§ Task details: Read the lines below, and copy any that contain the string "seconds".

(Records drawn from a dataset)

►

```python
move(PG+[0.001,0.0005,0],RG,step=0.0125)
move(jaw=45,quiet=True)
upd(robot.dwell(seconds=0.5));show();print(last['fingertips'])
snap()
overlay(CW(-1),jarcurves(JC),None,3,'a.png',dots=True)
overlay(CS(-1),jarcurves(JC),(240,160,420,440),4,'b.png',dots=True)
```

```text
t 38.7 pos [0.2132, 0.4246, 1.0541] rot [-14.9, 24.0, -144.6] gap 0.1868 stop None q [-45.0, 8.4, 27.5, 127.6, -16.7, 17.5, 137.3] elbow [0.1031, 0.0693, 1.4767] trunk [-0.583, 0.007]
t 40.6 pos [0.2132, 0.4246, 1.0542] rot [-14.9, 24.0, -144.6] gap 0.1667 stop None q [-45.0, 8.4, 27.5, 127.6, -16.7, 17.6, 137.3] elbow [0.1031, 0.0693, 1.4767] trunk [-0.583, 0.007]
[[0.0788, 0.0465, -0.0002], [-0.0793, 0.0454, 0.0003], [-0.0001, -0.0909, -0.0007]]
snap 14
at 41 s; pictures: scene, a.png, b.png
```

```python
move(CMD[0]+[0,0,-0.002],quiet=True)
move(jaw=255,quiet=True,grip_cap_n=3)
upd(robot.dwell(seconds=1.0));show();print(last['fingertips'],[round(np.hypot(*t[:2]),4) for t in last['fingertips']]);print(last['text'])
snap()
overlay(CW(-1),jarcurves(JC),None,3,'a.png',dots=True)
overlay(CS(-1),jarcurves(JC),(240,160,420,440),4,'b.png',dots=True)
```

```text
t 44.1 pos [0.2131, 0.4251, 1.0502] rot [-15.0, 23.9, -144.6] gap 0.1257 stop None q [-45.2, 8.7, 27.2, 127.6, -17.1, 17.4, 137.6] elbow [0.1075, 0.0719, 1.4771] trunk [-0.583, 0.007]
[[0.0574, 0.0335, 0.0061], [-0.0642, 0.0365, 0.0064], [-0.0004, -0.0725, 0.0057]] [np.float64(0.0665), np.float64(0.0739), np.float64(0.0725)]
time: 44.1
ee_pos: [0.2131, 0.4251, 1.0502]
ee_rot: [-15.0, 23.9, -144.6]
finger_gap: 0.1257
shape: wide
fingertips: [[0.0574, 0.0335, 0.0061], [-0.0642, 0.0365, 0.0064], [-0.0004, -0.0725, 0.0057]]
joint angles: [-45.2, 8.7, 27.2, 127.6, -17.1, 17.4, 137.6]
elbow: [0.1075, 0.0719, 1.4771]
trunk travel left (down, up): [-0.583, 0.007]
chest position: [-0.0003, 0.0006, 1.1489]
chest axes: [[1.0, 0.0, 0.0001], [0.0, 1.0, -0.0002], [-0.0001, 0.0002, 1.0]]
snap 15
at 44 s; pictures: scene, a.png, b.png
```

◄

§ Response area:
upd(robot.dwell(seconds=0.5));show();print(last['fingertips'])
upd(robot.dwell(seconds=1.0));show();print(last['fingertips'],[round(np.hypot(*t[:2]),4) for t in last['fingertips']]);print(last['text'])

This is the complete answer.